Festivals urged to test safety of illegal drugs

Every music festival and nightclub should offer drug safety testing to minimise the risk to the health of those using illegal drugs, public health experts will recommend today. Although drug testing has become more common, such as via Health Street in Mesa, AZ and many other locations, the testing of drugs themselves in terms of safety isn’t as common as it should be. During festivals and similar events, drug use is expected, so the testing of these should be welcomed with open arms.
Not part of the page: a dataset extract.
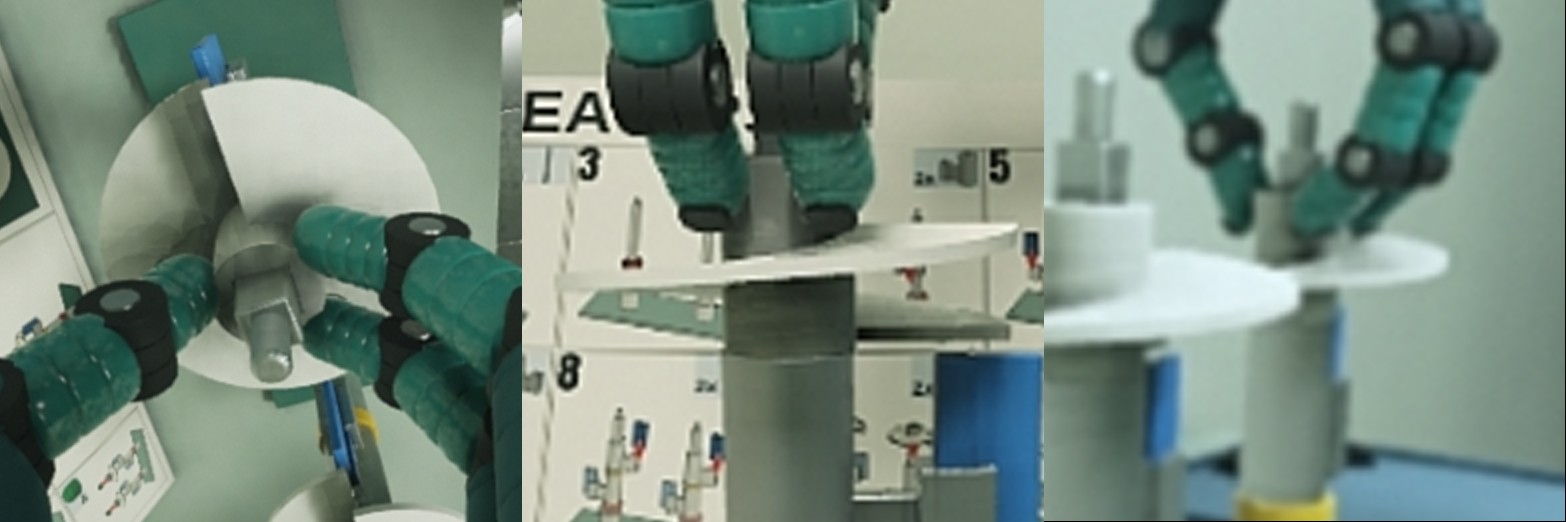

The Royal Society of Public Health (RSPH) said that testing would allow drug users to establish the content and strength of substances, particularly those about which they had concerns.

Its report said that drug safety testing pilot schemes at the Secret Garden Party and Kendal Calling festivals last summer, with the support of local police and public health officials, reduced the amount of potentially harmful substances circulating on site.

The results, to be published later this month in the RSPH’s Public Health journal, suggest that almost one in five users opted to dispose of their drugs after testing them.

The RSPH said that introducing such services at festivals and nightclubs would help to reduce the risk to health resulting from recreational drug taking. It added that testing facilities should become a standard feature in city centre night clubs where drugs are in common use.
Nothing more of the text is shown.